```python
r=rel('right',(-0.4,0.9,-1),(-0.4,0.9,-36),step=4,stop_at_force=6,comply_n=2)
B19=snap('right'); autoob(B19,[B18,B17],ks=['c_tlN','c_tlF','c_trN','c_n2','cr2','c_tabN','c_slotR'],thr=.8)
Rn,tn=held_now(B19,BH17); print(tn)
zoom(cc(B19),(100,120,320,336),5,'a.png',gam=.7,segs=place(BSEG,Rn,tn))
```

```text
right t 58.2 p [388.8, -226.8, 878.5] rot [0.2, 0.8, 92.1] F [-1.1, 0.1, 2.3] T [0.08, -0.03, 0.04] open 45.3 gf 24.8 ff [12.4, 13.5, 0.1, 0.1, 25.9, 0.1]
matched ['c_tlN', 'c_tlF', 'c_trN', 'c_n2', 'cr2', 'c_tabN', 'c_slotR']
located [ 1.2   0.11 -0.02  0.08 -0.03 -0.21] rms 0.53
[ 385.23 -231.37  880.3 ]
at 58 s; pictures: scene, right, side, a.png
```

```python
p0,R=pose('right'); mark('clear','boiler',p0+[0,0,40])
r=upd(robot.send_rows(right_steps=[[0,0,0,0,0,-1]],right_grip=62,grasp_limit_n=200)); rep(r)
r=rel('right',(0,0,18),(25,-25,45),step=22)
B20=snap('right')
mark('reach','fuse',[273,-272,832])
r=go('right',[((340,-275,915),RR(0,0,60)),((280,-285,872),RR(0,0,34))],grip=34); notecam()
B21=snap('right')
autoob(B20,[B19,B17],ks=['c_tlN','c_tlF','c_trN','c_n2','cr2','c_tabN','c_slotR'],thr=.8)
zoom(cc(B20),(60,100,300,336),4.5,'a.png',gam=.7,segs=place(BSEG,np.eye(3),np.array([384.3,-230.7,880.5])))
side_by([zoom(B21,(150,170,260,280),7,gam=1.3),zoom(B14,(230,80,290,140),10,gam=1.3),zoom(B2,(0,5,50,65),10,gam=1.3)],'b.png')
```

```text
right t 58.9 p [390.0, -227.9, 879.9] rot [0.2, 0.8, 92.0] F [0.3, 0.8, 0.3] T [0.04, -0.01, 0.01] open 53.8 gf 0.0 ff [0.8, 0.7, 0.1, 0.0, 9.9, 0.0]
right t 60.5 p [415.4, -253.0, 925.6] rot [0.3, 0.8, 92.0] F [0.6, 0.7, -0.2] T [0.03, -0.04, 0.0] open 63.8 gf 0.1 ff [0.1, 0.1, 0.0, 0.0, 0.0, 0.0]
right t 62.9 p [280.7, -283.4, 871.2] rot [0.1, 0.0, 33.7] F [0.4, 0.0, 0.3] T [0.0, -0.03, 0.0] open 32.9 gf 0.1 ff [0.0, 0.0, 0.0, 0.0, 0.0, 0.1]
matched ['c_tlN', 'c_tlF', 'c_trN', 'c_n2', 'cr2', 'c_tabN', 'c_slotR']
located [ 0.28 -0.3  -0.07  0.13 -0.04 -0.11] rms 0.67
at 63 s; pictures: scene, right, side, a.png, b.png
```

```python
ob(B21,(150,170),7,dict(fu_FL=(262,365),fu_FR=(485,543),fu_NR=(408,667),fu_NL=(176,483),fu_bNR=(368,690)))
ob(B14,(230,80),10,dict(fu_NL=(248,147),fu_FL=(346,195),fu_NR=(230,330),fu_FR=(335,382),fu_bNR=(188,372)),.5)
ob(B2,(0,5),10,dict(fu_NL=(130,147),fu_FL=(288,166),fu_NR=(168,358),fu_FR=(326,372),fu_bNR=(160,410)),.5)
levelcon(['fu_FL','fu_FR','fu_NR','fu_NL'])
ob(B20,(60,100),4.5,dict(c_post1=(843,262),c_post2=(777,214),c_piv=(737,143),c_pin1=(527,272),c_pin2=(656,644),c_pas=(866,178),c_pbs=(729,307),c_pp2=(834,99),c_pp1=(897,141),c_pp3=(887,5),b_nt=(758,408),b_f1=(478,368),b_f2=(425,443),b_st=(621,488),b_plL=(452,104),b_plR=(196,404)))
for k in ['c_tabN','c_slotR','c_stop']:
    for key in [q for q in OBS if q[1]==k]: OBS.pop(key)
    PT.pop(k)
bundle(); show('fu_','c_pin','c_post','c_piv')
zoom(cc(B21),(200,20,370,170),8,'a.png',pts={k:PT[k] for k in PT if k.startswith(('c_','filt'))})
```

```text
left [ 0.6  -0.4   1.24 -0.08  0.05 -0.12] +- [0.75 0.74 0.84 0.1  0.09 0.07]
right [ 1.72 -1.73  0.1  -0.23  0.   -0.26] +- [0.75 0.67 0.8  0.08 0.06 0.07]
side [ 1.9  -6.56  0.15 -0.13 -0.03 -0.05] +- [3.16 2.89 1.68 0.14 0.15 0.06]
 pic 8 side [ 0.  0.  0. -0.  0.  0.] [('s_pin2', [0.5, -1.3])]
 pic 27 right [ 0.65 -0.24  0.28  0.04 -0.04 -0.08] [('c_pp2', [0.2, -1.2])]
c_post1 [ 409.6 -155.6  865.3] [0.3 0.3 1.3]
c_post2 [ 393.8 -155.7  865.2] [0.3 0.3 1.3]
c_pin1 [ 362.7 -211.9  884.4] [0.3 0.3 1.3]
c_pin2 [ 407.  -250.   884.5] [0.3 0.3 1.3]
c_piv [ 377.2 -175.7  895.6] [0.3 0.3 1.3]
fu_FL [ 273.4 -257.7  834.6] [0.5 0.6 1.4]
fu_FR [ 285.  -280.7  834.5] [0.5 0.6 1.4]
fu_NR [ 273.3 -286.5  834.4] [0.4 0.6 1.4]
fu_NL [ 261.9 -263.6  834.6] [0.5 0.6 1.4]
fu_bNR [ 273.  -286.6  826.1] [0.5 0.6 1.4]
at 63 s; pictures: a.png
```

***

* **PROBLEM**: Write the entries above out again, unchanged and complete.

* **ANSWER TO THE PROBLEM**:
```python
r=rel('right',(-0.4,0.9,-1),(-0.4,0.9,-36),step=4,stop_at_force=6,comply_n=2)
B19=snap('right'); autoob(B19,[B18,B17],ks=['c_tlN','c_tlF','c_trN','c_n2','cr2','c_tabN','c_slotR'],thr=.8)
Rn,tn=held_now(B19,BH17); print(tn)
zoom(cc(B19),(100,120,320,336),5,'a.png',gam=.7,segs=place(BSEG,Rn,tn))
```

```text
right t 58.2 p [388.8, -226.8, 878.5] rot [0.2, 0.8, 92.1] F [-1.1, 0.1, 2.3] T [0.08, -0.03, 0.04] open 45.3 gf 24.8 ff [12.4, 13.5, 0.1, 0.1, 25.9, 0.1]
matched ['c_tlN', 'c_tlF', 'c_trN', 'c_n2', 'cr2', 'c_tabN', 'c_slotR']
located [ 1.2   0.11 -0.02  0.08 -0.03 -0.21] rms 0.53
[ 385.23 -231.37  880.3 ]
at 58 s; pictures: scene, right, side, a.png
```

```python
p0,R=pose('right'); mark('clear','boiler',p0+[0,0,40])
r=upd(robot.send_rows(right_steps=[[0,0,0,0,0,-1]],right_grip=62,grasp_limit_n=200)); rep(r)
r=rel('right',(0,0,18),(25,-25,45),step=22)
B20=snap('right')
mark('reach','fuse',[273,-272,832])
r=go('right',[((340,-275,915),RR(0,0,60)),((280,-285,872),RR(0,0,34))],grip=34); notecam()
B21=snap('right')
autoob(B20,[B19,B17],ks=['c_tlN','c_tlF','c_trN','c_n2','cr2','c_tabN','c_slotR'],thr=.8)
zoom(cc(B20),(60,100,300,336),4.5,'a.png',gam=.7,segs=place(BSEG,np.eye(3),np.array([384.3,-230.7,880.5])))
side_by([zoom(B21,(150,170,260,280),7,gam=1.3),zoom(B14,(230,80,290,140),10,gam=1.3),zoom(B2,(0,5,50,65),10,gam=1.3)],'b.png')
```

```text
right t 58.9 p [390.0, -227.9, 879.9] rot [0.2, 0.8, 92.0] F [0.3, 0.8, 0.3] T [0.04, -0.01, 0.01] open 53.8 gf 0.0 ff [0.8, 0.7, 0.1, 0.0, 9.9, 0.0]
right t 60.5 p [415.4, -253.0, 925.6] rot [0.3, 0.8, 92.0] F [0.6, 0.7, -0.2] T [0.03, -0.04, 0.0] open 63.8 gf 0.1 ff [0.1, 0.1, 0.0, 0.0, 0.0, 0.0]
right t 62.9 p [280.7, -283.4, 871.2] rot [0.1, 0.0, 33.7] F [0.4, 0.0, 0.3] T [0.0, -0.03, 0.0] open 32.9 gf 0.1 ff [0.0, 0.0, 0.0, 0.0, 0.0, 0.1]
matched ['c_tlN', 'c_tlF', 'c_trN', 'c_n2', 'cr2', 'c_tabN', 'c_slotR']
located [ 0.28 -0.3  -0.07  0.13 -0.04 -0.11] rms 0.67
at 63 s; pictures: scene, right, side, a.png, b.png
```

```python
ob(B21,(150,170),7,dict(fu_FL=(262,365),fu_FR=(485,543),fu_NR=(408,667),fu_NL=(176,483),fu_bNR=(368,690)))
ob(B14,(230,80),10,dict(fu_NL=(248,147),fu_FL=(346,195),fu_NR=(230,330),fu_FR=(335,382),fu_bNR=(188,372)),.5)
ob(B2,(0,5),10,dict(fu_NL=(130,147),fu_FL=(288,166),fu_NR=(168,358),fu_FR=(326,372),fu_bNR=(160,410)),.5)
levelcon(['fu_FL','fu_FR','fu_NR','fu_NL'])
ob(B20,(60,100),4.5,dict(c_post1=(843,262),c_post2=(777,214),c_piv=(737,143),c_pin1=(527,272),c_pin2=(656,644),c_pas=(866,178),c_pbs=(729,307),c_pp2=(834,99),c_pp1=(897,141),c_pp3=(887,5),b_nt=(758,408),b_f1=(478,368),b_f2=(425,443),b_st=(621,488),b_plL=(452,104),b_plR=(196,404)))
for k in ['c_tabN','c_slotR','c_stop']:
    for key in [q for q in OBS if q[1]==k]: OBS.pop(key)
    PT.pop(k)
bundle(); show('fu_','c_pin','c_post','c_piv')
zoom(cc(B21),(200,20,370,170),8,'a.png',pts={k:PT[k] for k in PT if k.startswith(('c_','filt'))})
```

```text
left [ 0.6  -0.4   1.24 -0.08  0.05 -0.12] +- [0.75 0.74 0.84 0.1  0.09 0.07]
right [ 1.72 -1.73  0.1  -0.23  0.   -0.26] +- [0.75 0.67 0.8  0.08 0.06 0.07]
side [ 1.9  -6.56  0.15 -0.13 -0.03 -0.05] +- [3.16 2.89 1.68 0.14 0.15 0.06]
 pic 8 side [ 0.  0.  0. -0.  0.  0.] [('s_pin2', [0.5, -1.3])]
 pic 27 right [ 0.65 -0.24  0.28  0.04 -0.04 -0.08] [('c_pp2', [0.2, -1.2])]
c_post1 [ 409.6 -155.6  865.3] [0.3 0.3 1.3]
c_post2 [ 393.8 -155.7  865.2] [0.3 0.3 1.3]
c_pin1 [ 362.7 -211.9  884.4] [0.3 0.3 1.3]
c_pin2 [ 407.  -250.   884.5] [0.3 0.3 1.3]
c_piv [ 377.2 -175.7  895.6] [0.3 0.3 1.3]
fu_FL [ 273.4 -257.7  834.6] [0.5 0.6 1.4]
fu_FR [ 285.  -280.7  834.5] [0.5 0.6 1.4]
fu_NR [ 273.3 -286.5  834.4] [0.4 0.6 1.4]
fu_NL [ 261.9 -263.6  834.6] [0.5 0.6 1.4]
fu_bNR [ 273.  -286.6  826.1] [0.5 0.6 1.4]
at 63 s; pictures: a.png
```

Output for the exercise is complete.